Who else knows what we’ve been fighting over better than B. Ruby Rich?

Women, Art, and Revolution: An Interview with B. Ruby Rich
Photo: B. Ruby Rich

In Lynn Hershman Leeson’s !Women Art Revolution, stalwart feminist film critic B. Ruby Rich says, “A lot of us who survived those fights, bloodied but relatively unscarred, are kind of like the old C.I.A. and KGB agents that get together for reunions. Who else knows what we’ve been fighting over? Who else is interested in these issues that have really been consigned to a sort of historic scrap pile that people really don’t seem that interested in anymore?” The subject of that hit documentary is its subtitle, A Secret History. At the opening of the film in NYC, I had a chance to speak with Rich so that she could unearth that buried past even further and explain why understanding that moment is particularly relevant now.

So this is a documentary on feminist art, but also the women’s movement. But you’re one of the most renowned feminist film critics. So I’ll start out by asking you about the connection between feminist art and the women’s movement, and also feminist film, during the high time of the feminist movement, the ’70s and early ’80s.

So this triangular relationship that you’d assume would be there? It wasn’t there very much. It was a pretty weak triangle. They tended to be three different routes that women took and there was a kind of shadowing of one upon the other, but there wasn’t much connection. You’d think that there’d be, for instance, a strong connection between the feminist art movement and the feminist film movement. But, in fact, if I think about it, the only people who really crossed over were Carolee Schneemann, who did see herself as very much a feminist, and was very happy to finally have an allegiance to make after so very long of being treated badly by the boys in the art world, and Yvonne Rainer, whose work was shown in some of those very early film festivals, who was just beginning to make film but was coming out of the performance art world. She, at that time, didn’t even really consider herself a feminist. She was coming much more out of that world of the performance art left, in terms of anti-Vietnam organizing in politics and dance.

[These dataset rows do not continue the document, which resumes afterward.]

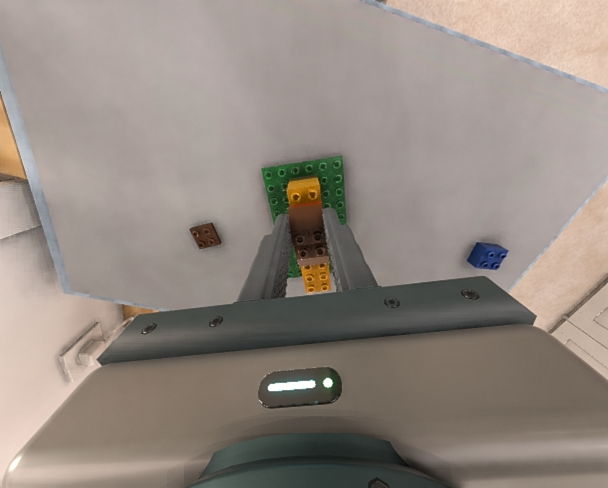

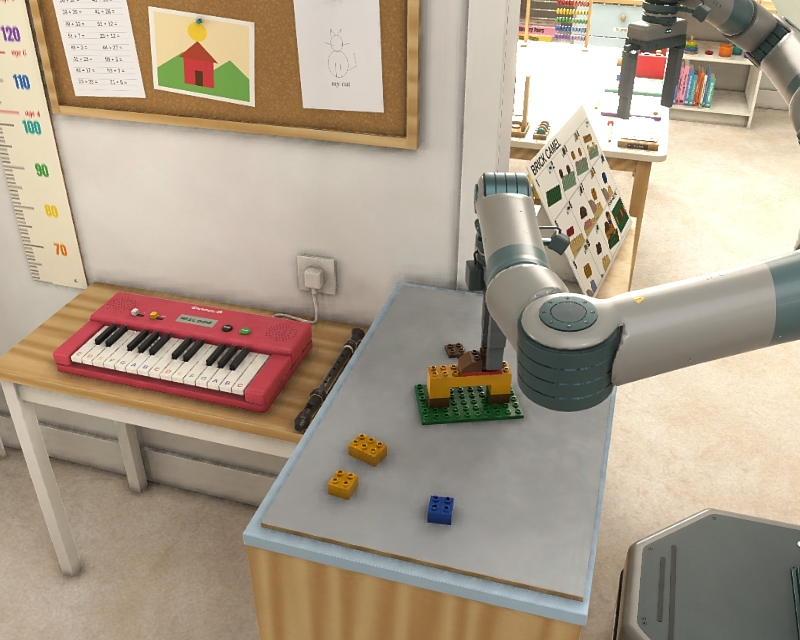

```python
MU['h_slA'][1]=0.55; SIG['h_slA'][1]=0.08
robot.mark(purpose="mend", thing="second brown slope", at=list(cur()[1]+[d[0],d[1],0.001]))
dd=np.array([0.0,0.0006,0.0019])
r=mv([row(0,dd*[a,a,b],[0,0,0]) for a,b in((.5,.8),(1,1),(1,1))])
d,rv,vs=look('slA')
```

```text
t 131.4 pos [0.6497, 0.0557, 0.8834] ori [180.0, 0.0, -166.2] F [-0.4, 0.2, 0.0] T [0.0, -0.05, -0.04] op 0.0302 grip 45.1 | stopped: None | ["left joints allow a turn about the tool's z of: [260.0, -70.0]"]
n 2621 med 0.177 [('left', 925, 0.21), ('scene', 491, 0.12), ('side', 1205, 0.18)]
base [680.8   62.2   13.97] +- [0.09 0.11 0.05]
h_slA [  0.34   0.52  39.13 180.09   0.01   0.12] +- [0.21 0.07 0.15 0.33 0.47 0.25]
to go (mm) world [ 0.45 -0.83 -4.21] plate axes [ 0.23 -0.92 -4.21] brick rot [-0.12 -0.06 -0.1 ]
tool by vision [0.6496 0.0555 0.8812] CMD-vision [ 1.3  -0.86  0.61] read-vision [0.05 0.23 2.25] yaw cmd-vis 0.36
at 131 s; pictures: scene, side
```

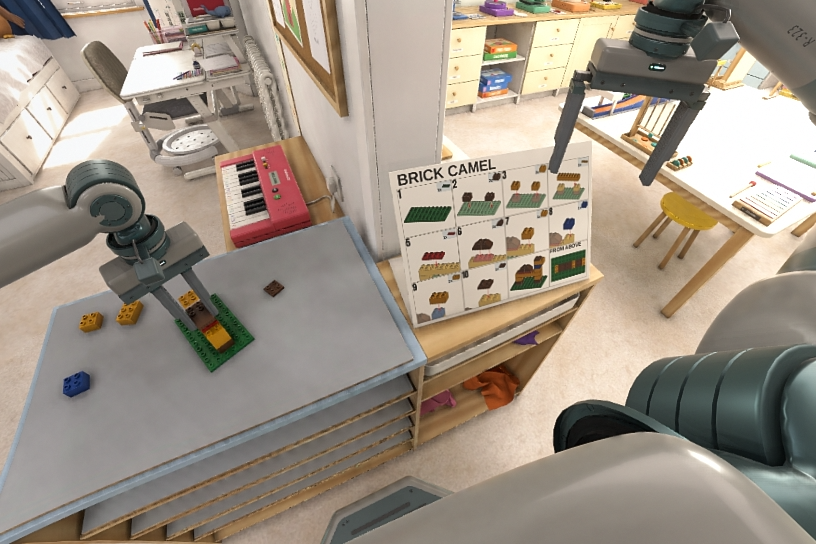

So I would say that there was spirit that united all of them, there was a spirit of what I would call the post-war movement in American culture, after Vietnam and before all of the Reagan wars that then followed. That was a moment when the United States was the most demilitarized that it has probably ever been, and there was a kind of flourishing of culture. So there was an intoxication. And I think the fact that there was a women’s movement empowered women in all of these different zones. Some women crossed over, you could say through the journals, Chrysalis on the West Coast and Heresies on the East Coast. And people were writing about feminist film, people were writing about women’s art, and it was assumed to be implicitly feminist because, in order to make it, they were coming up against these very masculinist codes and structures and traditions within those worlds of film and of art. For example, in the early 1970s, the first women’s film festivals were mounted, and even there, there was a split between the women cinephiles, we were excited that there had ever been women directors in the world, and going into archives and making international connections and discoveries….

So the early women’s film festivals were less contemporary and more historic?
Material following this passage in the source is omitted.